Mirrors are interesting instruments.
Their reflected images can be the source of pride and satisfaction but at other times what they show can be deeply bothersome in nature.
But whether the reflections are complementary or vexatious is not the fault of the mirror; it simply reflects whatever it is shown.
The news media is like that.
It isn’t the job of any news outlet to create the news, they simply reflect what’s happened with the goal of keeping the public informed.
But that long accepted ethos has come under attack of late, often by those who are principles of a given story. It’s common now for these individuals to react to coverage by trying to discredit the messenger. They cry “fake news”, demand retractions, and work to impugn the character and professionalism of the journalists who report the news.
These tactics are particularly corrosive to a free press and an informed public.
Unfortunately, social media feeds can contribute to the problem.
The Sooke News Mirror (yes, Mirror, it’s a name the paper bears with pride), has, on occasion, experienced that phenomenon.
Last week we posted a demonstrably accurate story about what had occurred at the last District Council meeting. (That meeting can be seen on video at the municipal website and anyone inclined to do so could easily confirm the veracity of the story.)
But in one of the principles of that story, the narrative evoked immediate accusations of shoddy reporting and demands for a retraction. The Mirror declined.
Then came the online assault. No less than 26 posts were placed on the Mirror’s social media site, decrying the story as being false (it wasn’t).
Of course, like other news outlets, it’s not the first time that the Mirror has weathered this sort of attack. Nor, unfortunately, do we imagine it will be the last.

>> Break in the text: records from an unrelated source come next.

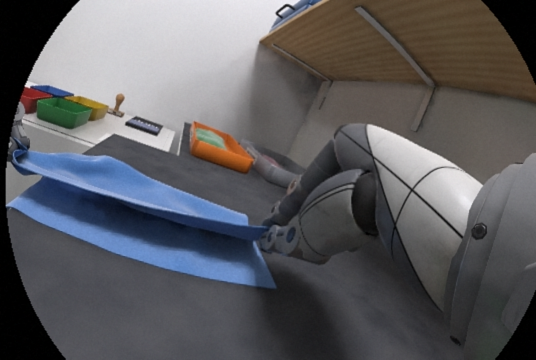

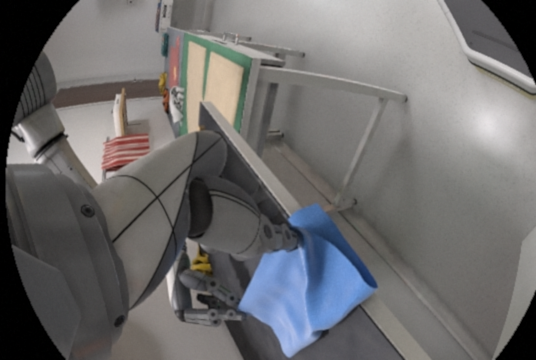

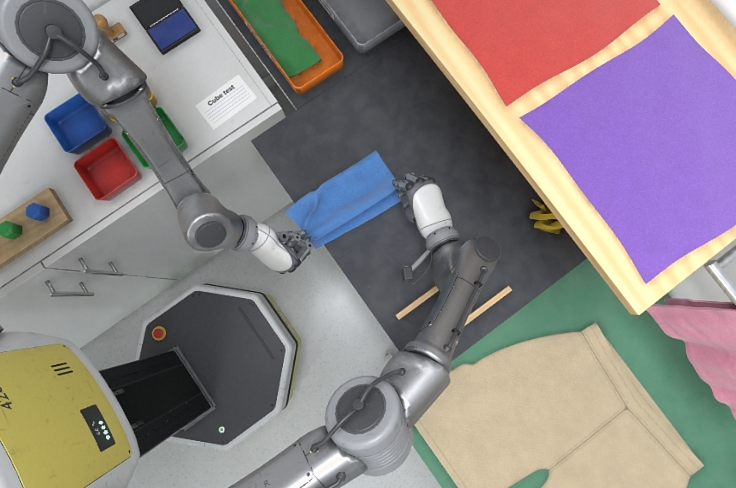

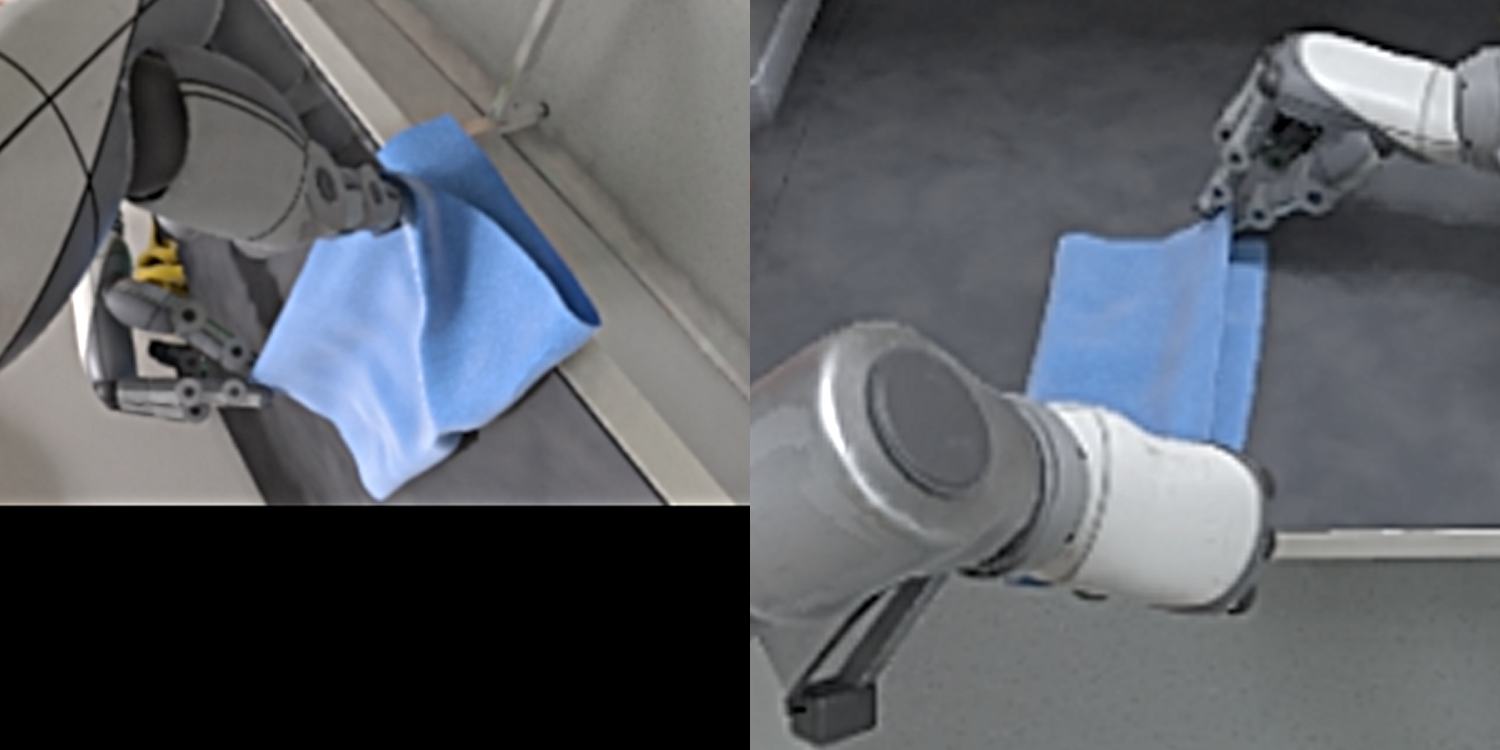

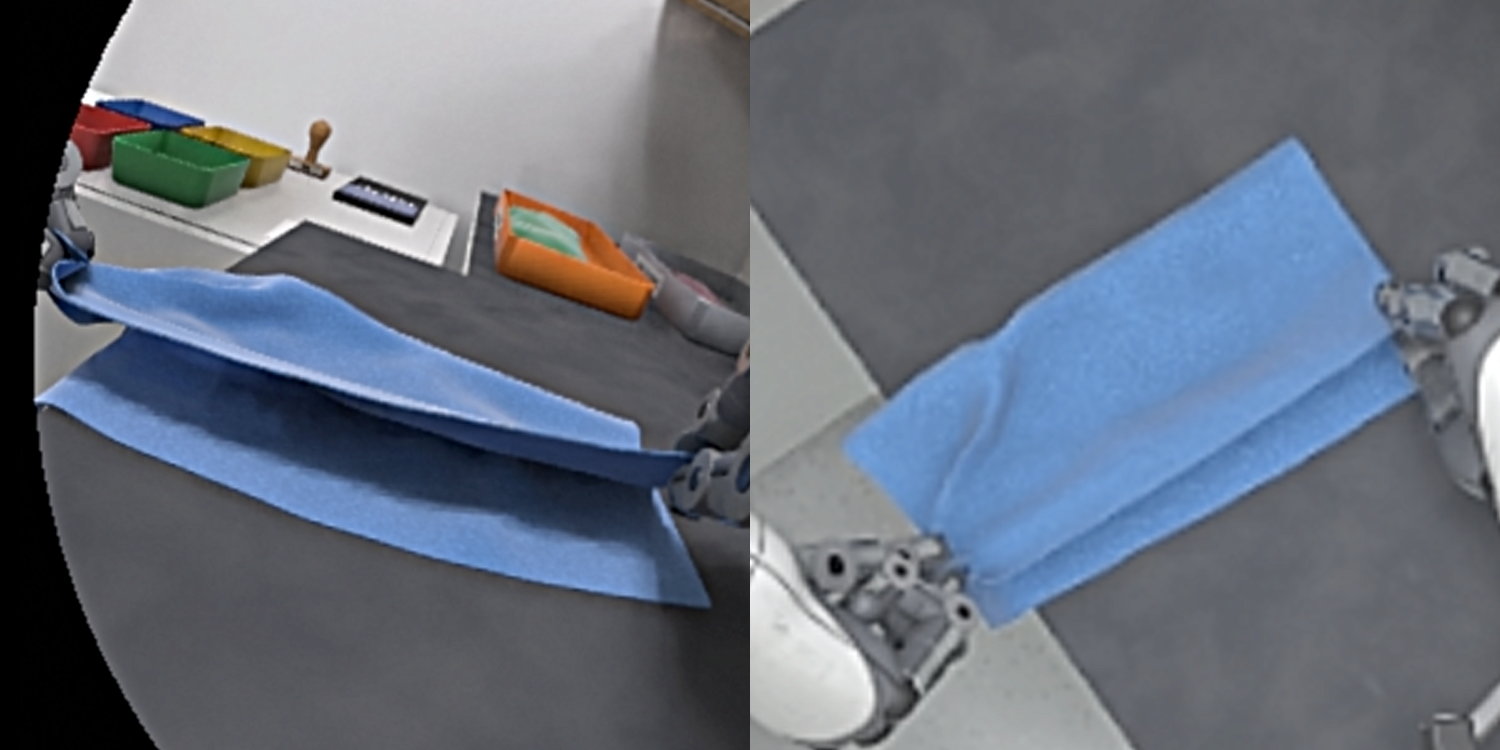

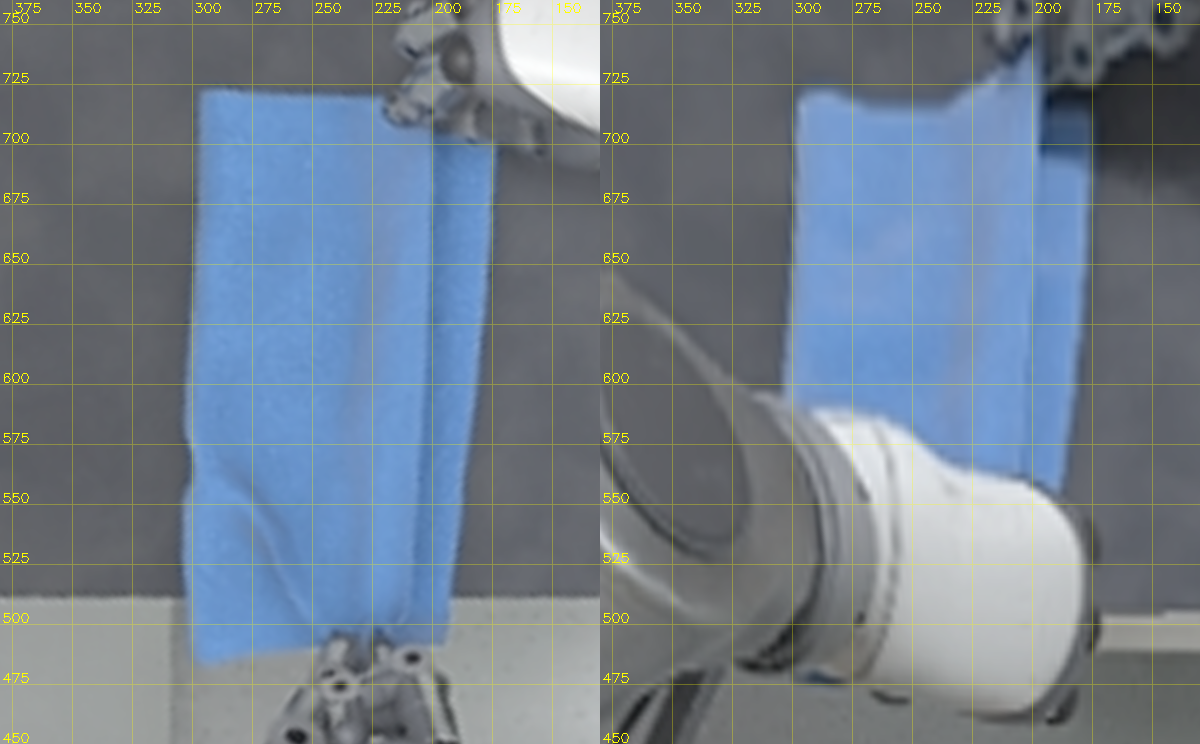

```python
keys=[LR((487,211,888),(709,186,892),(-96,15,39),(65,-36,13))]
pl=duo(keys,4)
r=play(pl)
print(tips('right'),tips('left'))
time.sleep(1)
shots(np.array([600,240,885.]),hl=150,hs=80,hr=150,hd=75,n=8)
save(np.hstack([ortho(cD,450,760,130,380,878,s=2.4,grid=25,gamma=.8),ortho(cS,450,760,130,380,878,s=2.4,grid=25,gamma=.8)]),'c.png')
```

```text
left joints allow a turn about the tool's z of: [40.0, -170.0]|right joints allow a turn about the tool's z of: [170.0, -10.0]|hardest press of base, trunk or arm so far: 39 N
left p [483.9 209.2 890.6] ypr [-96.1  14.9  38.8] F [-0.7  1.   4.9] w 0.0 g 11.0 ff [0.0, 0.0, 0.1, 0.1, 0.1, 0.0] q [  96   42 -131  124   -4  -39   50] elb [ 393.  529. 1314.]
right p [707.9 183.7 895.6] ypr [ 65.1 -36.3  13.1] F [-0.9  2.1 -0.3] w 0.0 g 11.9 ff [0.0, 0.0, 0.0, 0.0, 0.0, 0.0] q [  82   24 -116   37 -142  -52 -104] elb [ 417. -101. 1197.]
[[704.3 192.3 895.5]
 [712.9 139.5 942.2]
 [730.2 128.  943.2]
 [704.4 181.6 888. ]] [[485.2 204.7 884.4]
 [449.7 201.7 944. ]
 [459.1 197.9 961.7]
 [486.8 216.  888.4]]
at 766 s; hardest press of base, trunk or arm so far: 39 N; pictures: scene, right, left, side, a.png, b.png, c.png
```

As is the case for any media outlet these days, we recognize it as a part of the job.
But make no mistake.
Attacks of this kind do nothing to further the public narrative.
It’s the job of every news outlet, including community newspapers, to speak the truth. If we get something wrong, and we will, we’ll acknowledge the mistake and correct it. But we will not bow to those who wish to control the content of the news to further their own agenda.
Tim Collins is a Sooke News Mirror reporter.